Bank credit is expected to grow around 15 per cent in FY23 and FY24, led by broad-based economic recovery and stronger, cleaner balance sheets of lenders, according to rating agency Crisil.
The growth estimate also factors in GDP growth of 7 per cent in FY23, impetus to credit growth from the government’s infrastructure push, higher working capital demand in a high-inflation environment, and some substitution of debt capital market borrowings, it said in a release.
“While GDP growth could see some moderation in FY24, this would be on a higher base, thereby having limited impact on credit demand,” Crisil said.

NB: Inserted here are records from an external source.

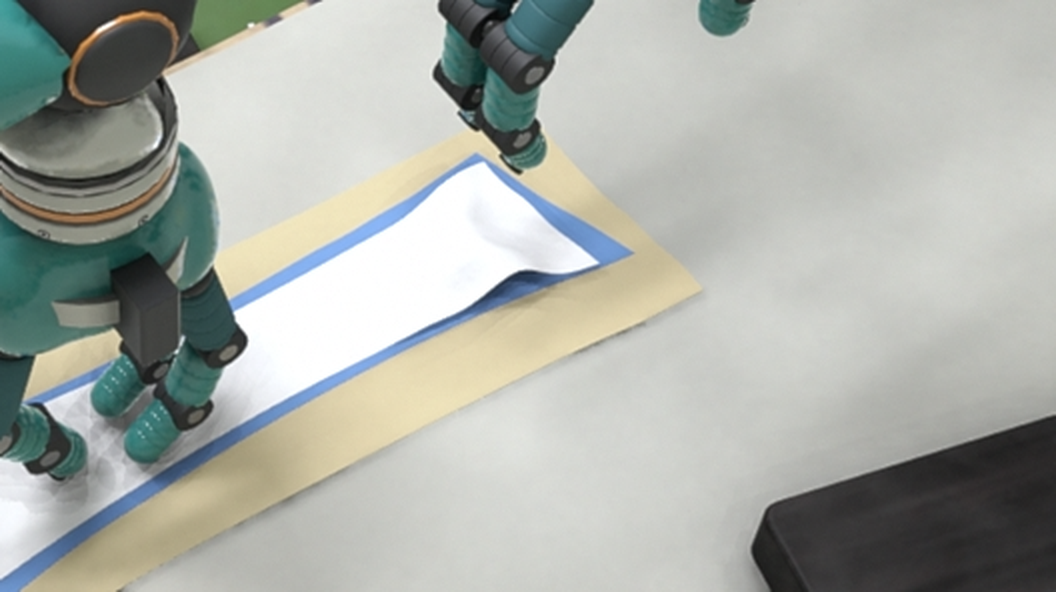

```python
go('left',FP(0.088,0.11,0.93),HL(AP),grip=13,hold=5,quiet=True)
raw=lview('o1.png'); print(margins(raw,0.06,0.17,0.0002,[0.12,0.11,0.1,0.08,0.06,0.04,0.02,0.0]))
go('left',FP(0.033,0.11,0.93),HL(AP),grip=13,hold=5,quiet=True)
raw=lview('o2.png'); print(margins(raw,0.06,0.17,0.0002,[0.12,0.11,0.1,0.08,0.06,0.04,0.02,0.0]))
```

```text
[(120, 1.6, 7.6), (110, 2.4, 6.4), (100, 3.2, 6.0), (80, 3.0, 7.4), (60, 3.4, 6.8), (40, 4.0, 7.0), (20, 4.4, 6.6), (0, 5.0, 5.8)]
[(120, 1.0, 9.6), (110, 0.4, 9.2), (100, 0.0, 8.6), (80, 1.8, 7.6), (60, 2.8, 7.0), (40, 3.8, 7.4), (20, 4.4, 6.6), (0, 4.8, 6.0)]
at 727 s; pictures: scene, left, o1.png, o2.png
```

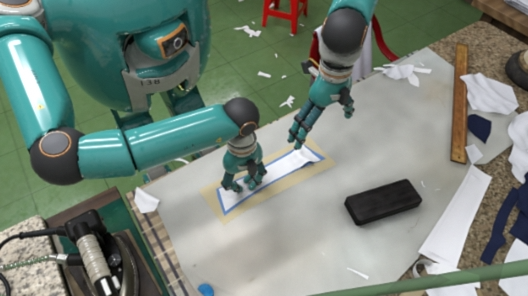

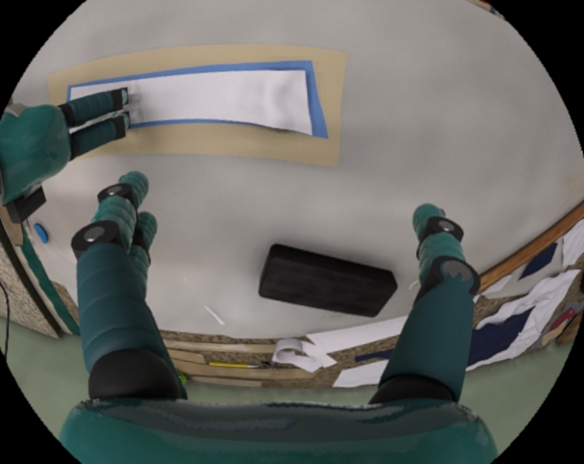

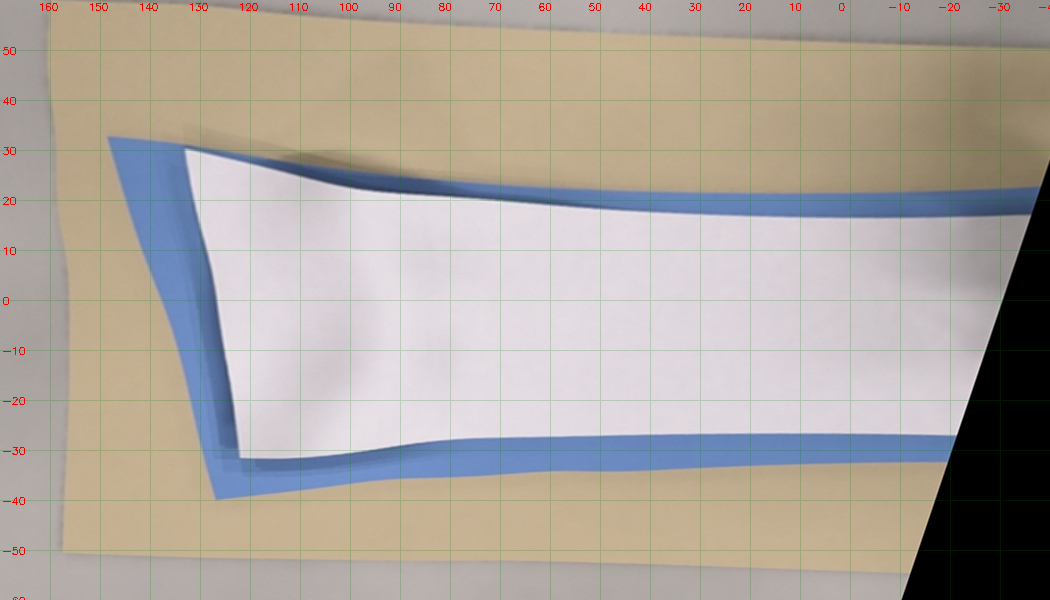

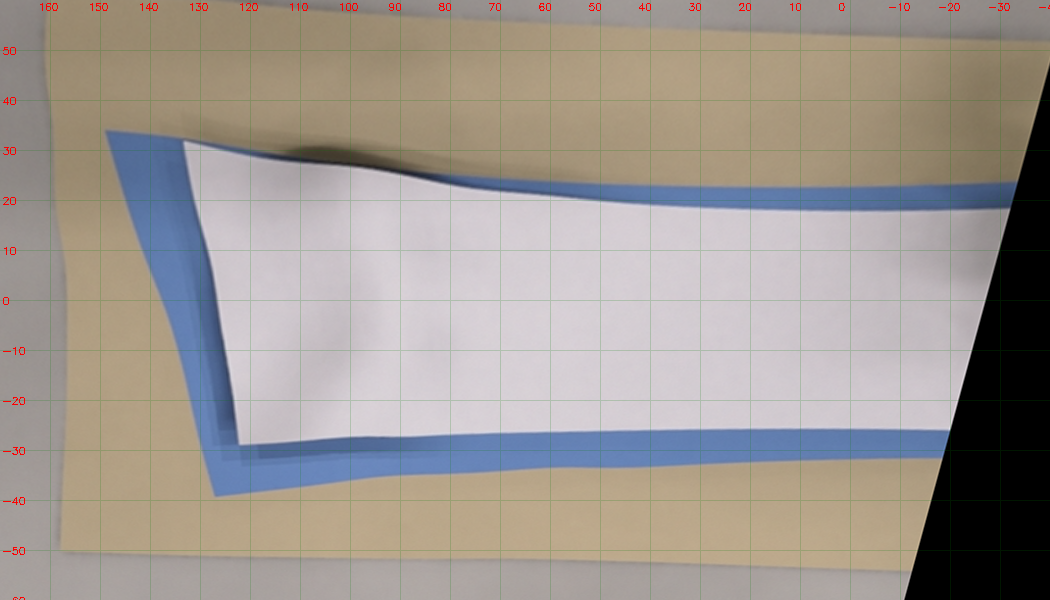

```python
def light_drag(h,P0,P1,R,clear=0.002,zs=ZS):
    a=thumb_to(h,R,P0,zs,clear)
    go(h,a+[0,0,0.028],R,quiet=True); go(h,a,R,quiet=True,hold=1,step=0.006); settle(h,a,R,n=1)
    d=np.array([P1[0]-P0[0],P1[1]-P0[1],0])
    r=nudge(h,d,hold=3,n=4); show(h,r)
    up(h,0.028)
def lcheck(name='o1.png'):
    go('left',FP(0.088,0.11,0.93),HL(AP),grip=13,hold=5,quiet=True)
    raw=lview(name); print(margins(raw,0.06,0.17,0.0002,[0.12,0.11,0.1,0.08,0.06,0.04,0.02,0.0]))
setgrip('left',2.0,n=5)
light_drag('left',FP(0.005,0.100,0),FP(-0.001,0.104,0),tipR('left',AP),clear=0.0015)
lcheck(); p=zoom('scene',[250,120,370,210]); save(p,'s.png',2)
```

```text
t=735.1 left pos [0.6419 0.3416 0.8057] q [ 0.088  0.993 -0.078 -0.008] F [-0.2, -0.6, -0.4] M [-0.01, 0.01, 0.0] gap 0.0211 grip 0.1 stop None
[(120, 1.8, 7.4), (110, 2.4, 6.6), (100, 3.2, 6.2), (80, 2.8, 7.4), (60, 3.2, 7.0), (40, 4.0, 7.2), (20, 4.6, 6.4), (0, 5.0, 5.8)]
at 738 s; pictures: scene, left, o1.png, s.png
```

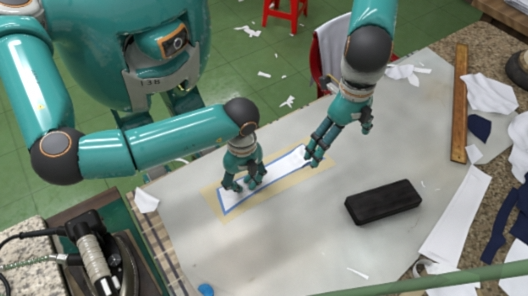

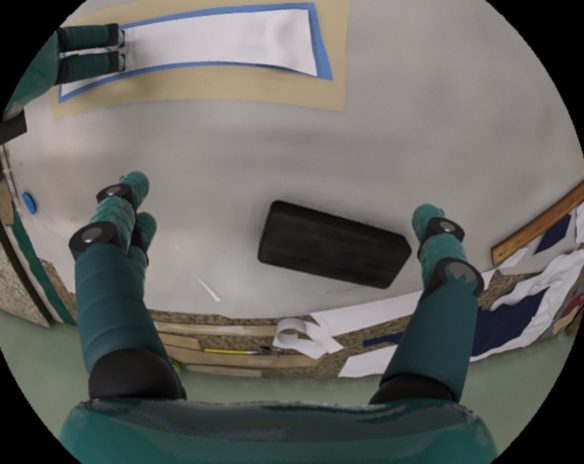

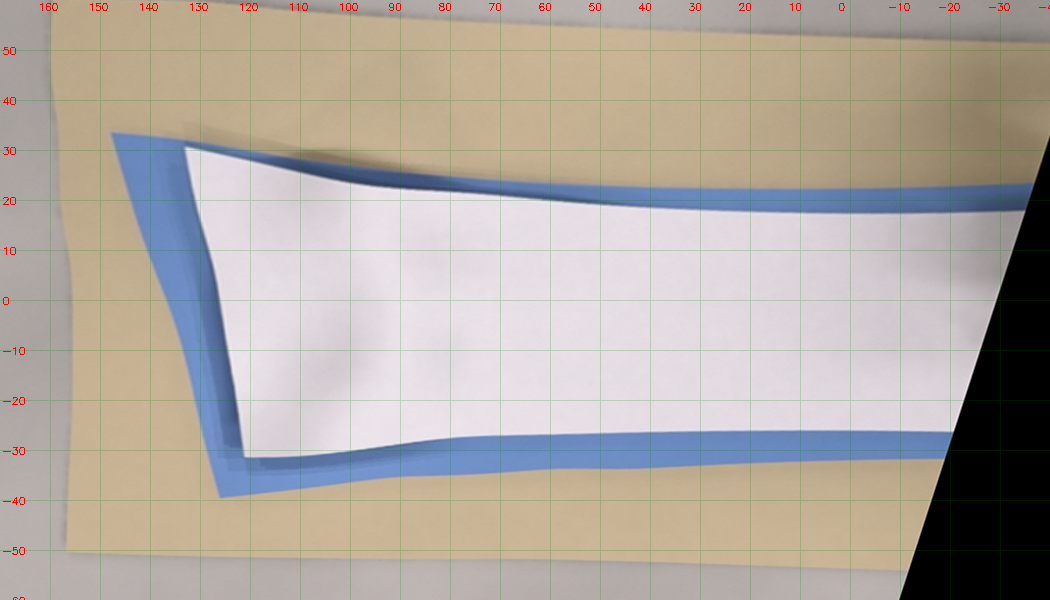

It expects public sector banks to grow at 12 per cent, and private banks at 17 per cent over FY23 and FY24. While in FY23, credit growth is likely to be driven by retail and MSME segments, corporate credit could be a larger contributor to growth in FY24.
“Corporate credit (45 per cent of overall credit) may grow at a 2-year CAGR of 10-12 per cent up to March 2024, after a mere 3 per cent in FY19-22. Next fiscal should see a revival in private sector capex, which then will become the key driver for higher corporate credit growth,” said Krishnan Sitaraman, Senior Director and Deputy Chief Ratings Officer at Crisil.
On the other hand, retail credit—which accounts for 26 per cent of total advances—is expected to grow at 17-19 per cent, led by robust demand for home loans despite rising interest rates and real estate prices.
Even as unsecured retail loans have picked up and are likely to remain a lucrative segment for banks, the impact of a continued rise in interest rates on retail credit demand will need to be watched, Crisil said, adding that the MSME segment is seen growing at 16-18 per cent, and agrilcutre credit at around 10 per cent.
Deposit growth to keep pace
“What will be a key monitorable in this high credit growth environment is whether deposit growth can keep pace. The past few months have seen a trend reversal with credit growth running ahead of deposit growth,” said Subha Sri Narayanan, Director at Crisil.
With liquidity in the banking system, also normalising and competition for deposits intesifying, banks may now have to raise deposit rates at a faster pace and also resort to higher cost wholesale deposits, which may impinge on their margins, she said, adding profitability for the sector, however, should still remain higher than FY22.